The Arctic Ocean Flotilla (Флотилия Северного Ледовитого океана), was a Russian military flotilla stationed in Aleksandrovsk (present-day Polyarny) near the mouth of the Kola Gulf, Iokanga, and Arkhangelsk.

==History==

On the official formation of the AOF began and by September was largely complete. By the end of 1917 the AOF comprised the battleship Chesme, the cruisers Askold and Varyag, 6 destroyers, 3 submarines and other ships. The AOF's operational zone included the Barents Sea - from the Norwegian border to the Kara Gates - including the White Sea. Its mission was to secure uninterrupted the sea lines of communications connecting Russia with its Entente allies.

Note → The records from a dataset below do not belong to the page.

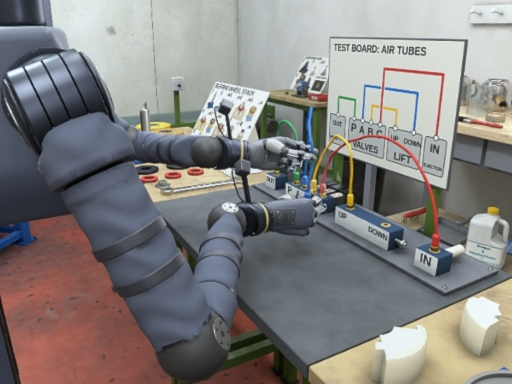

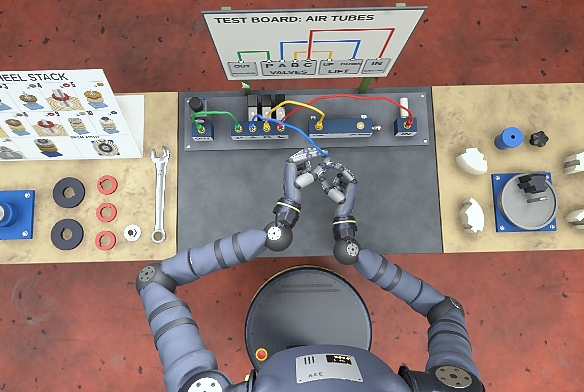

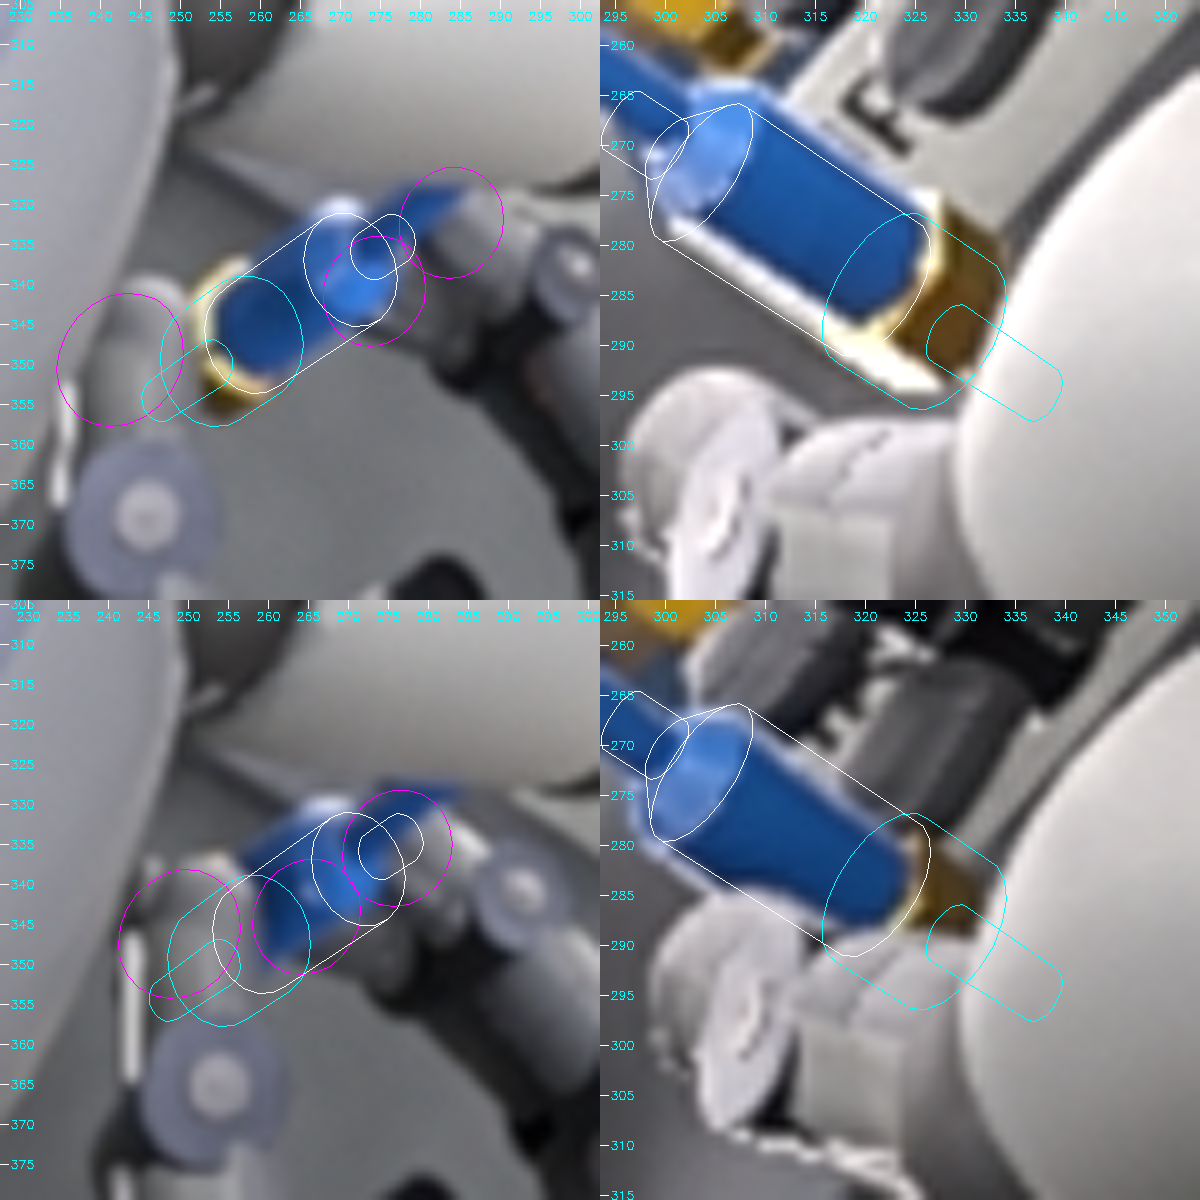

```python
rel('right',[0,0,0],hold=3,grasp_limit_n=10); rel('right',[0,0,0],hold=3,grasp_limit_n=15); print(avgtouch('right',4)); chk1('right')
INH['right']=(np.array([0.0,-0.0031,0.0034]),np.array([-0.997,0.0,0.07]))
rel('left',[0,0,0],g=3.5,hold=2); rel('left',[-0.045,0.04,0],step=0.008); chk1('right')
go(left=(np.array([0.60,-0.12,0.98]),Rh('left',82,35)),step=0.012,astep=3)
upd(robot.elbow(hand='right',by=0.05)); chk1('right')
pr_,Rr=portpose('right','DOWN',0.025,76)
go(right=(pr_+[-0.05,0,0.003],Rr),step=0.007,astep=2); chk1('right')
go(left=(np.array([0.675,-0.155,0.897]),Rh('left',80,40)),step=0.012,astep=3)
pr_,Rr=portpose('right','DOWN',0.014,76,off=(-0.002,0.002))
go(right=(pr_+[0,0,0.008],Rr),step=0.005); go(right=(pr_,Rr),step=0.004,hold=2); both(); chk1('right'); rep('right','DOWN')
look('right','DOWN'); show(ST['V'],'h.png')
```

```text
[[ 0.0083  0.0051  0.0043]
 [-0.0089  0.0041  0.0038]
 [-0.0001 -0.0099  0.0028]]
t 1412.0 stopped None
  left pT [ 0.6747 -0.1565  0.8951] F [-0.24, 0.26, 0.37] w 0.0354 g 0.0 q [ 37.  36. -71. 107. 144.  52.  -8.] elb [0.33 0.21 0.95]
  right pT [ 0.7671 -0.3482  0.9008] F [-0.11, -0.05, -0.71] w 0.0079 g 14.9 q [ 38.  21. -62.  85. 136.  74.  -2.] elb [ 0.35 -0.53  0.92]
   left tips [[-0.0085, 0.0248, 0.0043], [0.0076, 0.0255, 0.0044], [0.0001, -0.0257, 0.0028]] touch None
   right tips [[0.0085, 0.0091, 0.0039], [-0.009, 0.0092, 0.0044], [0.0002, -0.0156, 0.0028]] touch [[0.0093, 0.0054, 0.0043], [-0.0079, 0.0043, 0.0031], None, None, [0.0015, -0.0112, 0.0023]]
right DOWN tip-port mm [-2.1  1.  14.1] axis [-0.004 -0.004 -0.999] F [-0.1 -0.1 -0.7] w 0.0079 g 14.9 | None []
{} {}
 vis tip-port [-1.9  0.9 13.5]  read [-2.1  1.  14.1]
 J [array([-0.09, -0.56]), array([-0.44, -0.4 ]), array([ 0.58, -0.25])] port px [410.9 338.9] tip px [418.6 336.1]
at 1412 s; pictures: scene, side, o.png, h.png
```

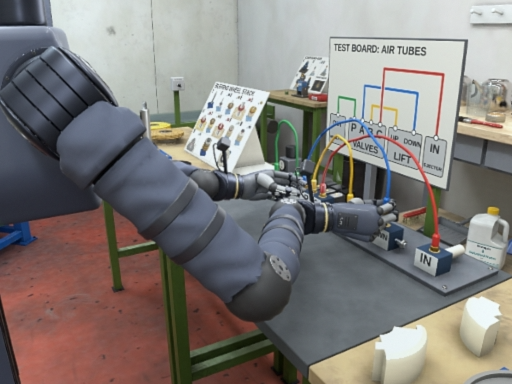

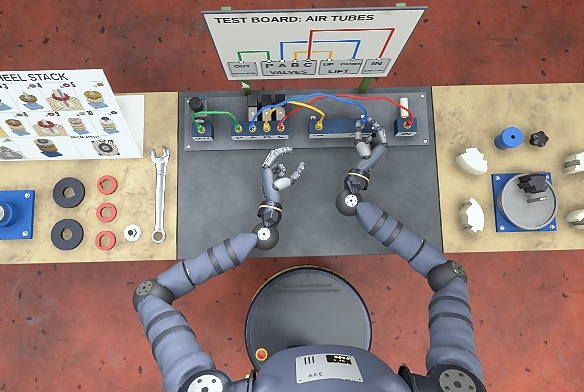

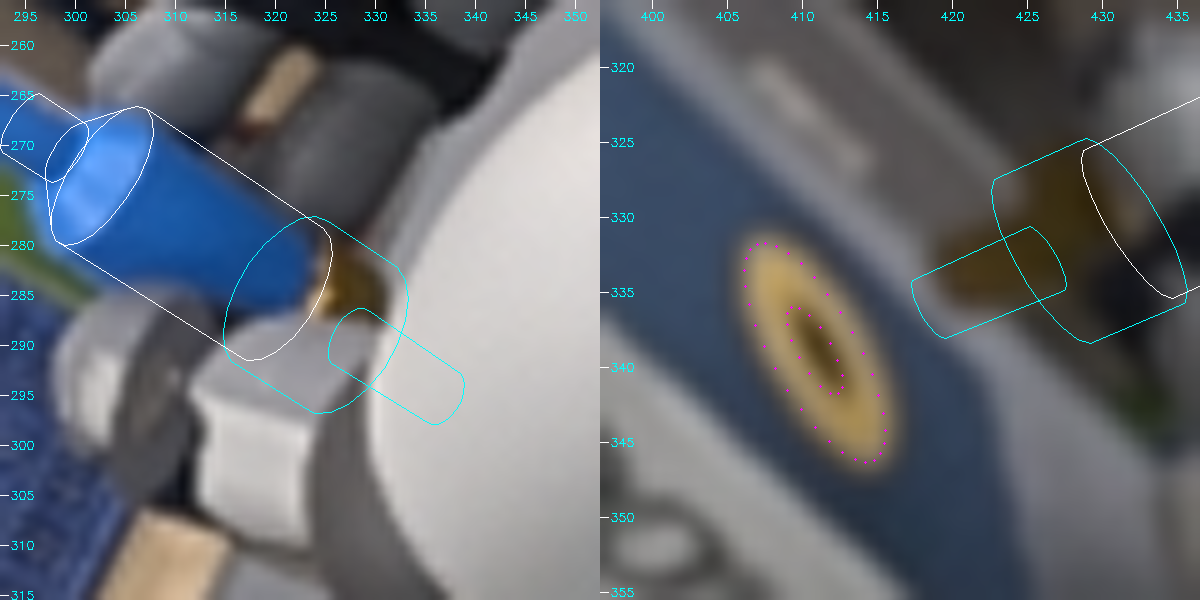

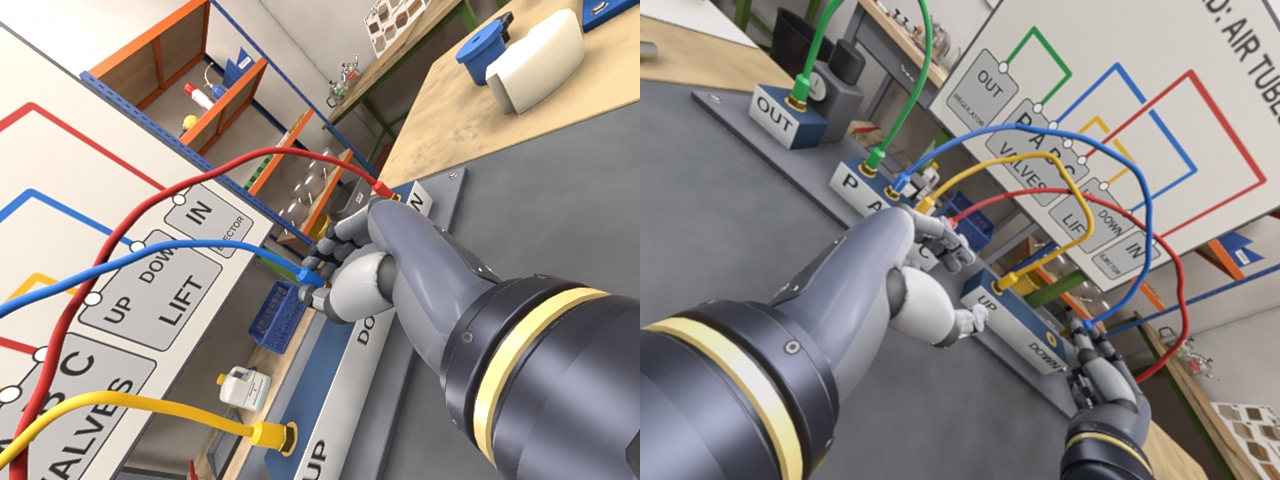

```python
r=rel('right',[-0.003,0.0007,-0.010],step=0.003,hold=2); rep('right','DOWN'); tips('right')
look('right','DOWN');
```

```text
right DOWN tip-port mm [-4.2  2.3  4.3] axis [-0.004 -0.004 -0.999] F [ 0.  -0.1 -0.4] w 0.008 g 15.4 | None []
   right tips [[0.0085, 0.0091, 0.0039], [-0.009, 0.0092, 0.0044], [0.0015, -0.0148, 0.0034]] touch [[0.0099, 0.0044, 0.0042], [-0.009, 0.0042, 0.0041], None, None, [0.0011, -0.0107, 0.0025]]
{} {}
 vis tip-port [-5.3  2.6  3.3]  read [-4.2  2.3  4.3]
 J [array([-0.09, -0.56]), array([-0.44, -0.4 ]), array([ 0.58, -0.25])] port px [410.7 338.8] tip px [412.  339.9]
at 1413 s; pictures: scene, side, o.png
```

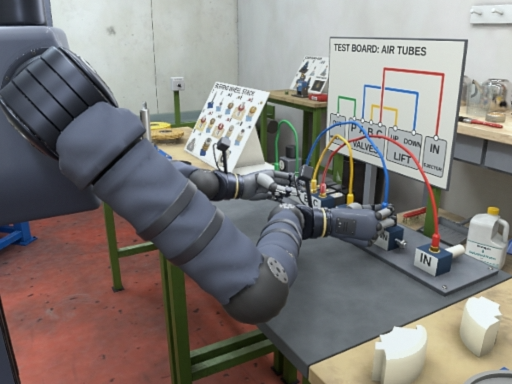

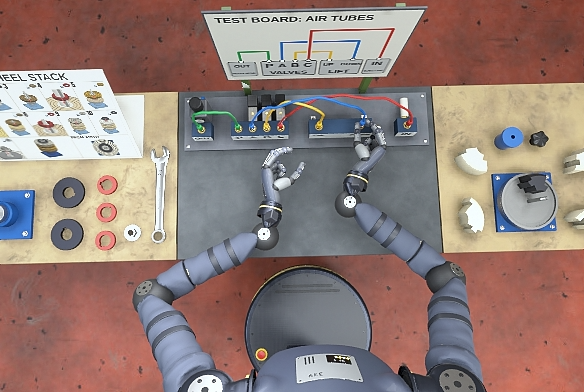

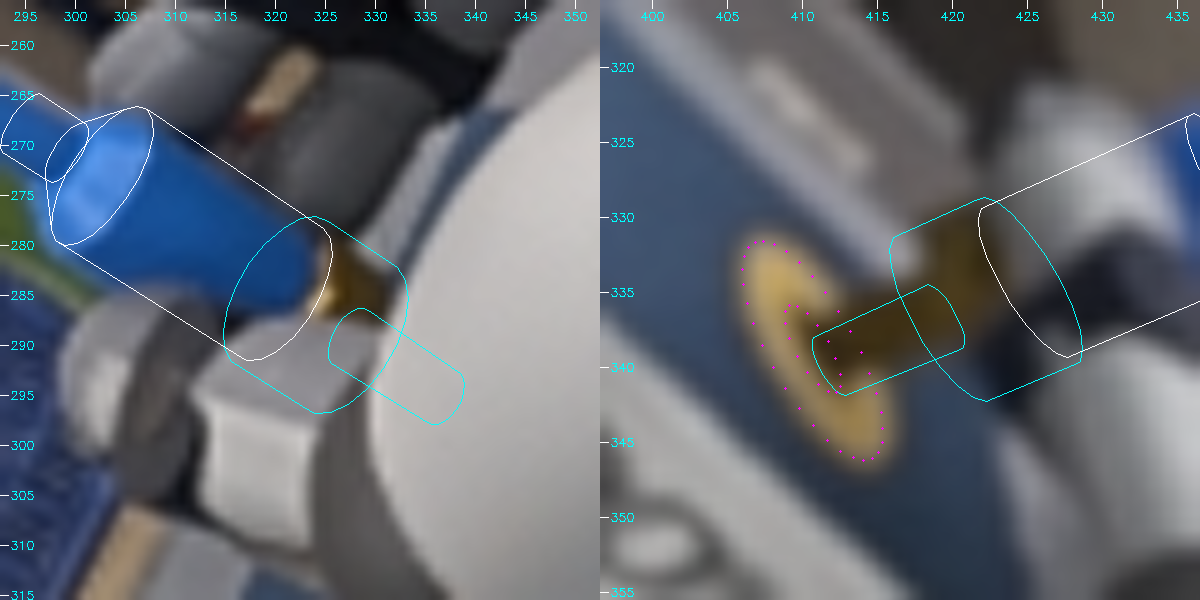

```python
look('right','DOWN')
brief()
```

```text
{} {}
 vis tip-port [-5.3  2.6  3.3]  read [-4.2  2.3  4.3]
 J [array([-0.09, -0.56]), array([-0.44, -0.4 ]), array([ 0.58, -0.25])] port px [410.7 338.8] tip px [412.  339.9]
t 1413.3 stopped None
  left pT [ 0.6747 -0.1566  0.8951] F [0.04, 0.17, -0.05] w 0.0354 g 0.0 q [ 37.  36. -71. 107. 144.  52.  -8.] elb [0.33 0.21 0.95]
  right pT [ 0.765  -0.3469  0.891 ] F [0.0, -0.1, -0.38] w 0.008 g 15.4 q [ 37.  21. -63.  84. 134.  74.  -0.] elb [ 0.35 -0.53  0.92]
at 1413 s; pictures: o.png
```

After Bolshevik Russia's withdrawal from World War I in March 1918, the flotilla comprised approximately 90 combatant and auxiliary ships. In August 1918 Allied interventionist forces and the White Army captured the best ships of the AOF. The rest of the ships were intentionally put out of commission or destroyed.

==See also==
- Soviet Red Banner Northern Fleet

==Sources==
- Friedman, Norman (1991). "Submarines of the Russian and Soviet Navies, 1718–1990"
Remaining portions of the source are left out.